Later that evening, as I chatted to a photograph of my mother, I told her that, like me, Chhaya had everything.

Chhaya and I were similar people with distinctive tastes.

She drank tea, and I was a coffee lover; she had a sweet tooth, while I devoured savouries; our political ideologies were not opposite but different; reading habits, Hardy and Austen.

She liked milk chocolates, and I enjoyed them dark and bitter; she flaunted easy lines, and I liked my clothes fitted, but we were united by a toughness we instantly recognized in the other.

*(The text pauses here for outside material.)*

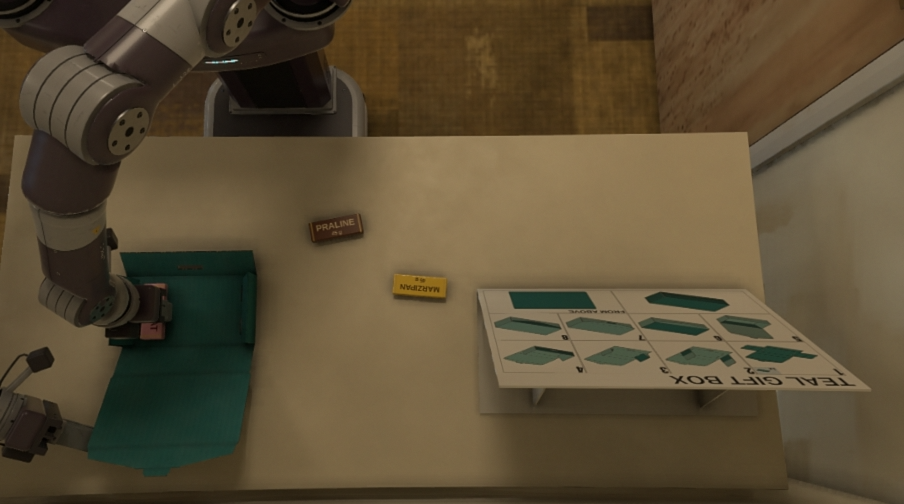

As she settled into a garden chair opposite mine at Perky Grace on this windswept Bengaluru evening, I was quick to verbalize the elementary questions of ‘how’ and ‘why’. I forced her to speak first. I was buying time.

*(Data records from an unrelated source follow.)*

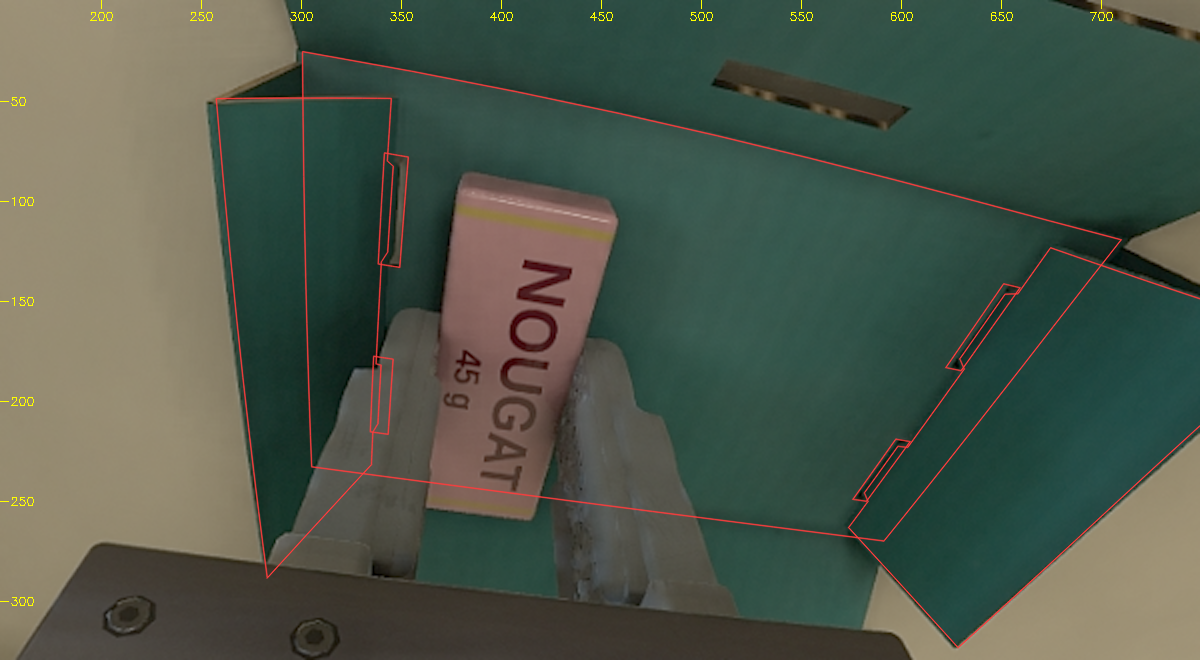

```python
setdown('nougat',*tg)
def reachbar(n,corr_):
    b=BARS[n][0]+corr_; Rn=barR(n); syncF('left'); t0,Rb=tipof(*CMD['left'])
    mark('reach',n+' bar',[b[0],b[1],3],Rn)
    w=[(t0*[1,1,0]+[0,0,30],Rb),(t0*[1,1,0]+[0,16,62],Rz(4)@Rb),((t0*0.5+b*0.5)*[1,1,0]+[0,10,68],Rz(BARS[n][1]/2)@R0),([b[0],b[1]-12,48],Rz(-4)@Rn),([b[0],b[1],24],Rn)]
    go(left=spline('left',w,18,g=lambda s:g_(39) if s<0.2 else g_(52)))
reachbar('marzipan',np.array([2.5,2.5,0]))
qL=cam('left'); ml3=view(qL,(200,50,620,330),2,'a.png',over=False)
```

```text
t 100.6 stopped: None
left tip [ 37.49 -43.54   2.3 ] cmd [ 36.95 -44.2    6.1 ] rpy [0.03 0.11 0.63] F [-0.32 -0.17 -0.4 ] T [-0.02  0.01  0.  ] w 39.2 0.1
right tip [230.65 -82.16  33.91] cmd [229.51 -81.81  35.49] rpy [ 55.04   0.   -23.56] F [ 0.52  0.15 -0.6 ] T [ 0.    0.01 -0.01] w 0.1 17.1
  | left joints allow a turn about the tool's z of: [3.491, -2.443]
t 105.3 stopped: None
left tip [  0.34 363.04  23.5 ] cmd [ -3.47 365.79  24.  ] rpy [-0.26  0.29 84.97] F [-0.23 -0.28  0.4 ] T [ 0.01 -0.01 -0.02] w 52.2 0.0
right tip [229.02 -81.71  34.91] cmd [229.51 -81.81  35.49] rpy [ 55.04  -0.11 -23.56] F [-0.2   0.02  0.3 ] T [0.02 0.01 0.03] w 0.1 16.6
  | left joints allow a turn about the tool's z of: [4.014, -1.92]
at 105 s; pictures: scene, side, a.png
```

We had broken with our Wednesday breakfast tradition, reuniting as we were after three weeks. Any time of day or night would do.

Chetan had contracted a virus; his body temperature had risen to 104 degrees. They thought they had lost him. He cried all day and night, his limbs wracked in pain. He would scream and turn violent even. Chhaya and her mother took turns nursing him, and her father never left the room.

They could afford all the help in the world, but the Mehtas took care of their own.

Chhaya was exhaling. Her eyes widening in terror, her fuchsia-stained lips twisting, her voice strained in part until it gave way to laughter.

I rode the roller coaster with her.

As I drained the last of my once extra-hot, now ice-cold cappuccino, my eyes were still on her.

‘Enough about me,’ she said suddenly. ‘What’s going on with you, babe?’

The drama in my life didn’t compare to what she had gone through these last weeks. I was caught between a sob and the excitement that was growing within me. I didn’t know what to say.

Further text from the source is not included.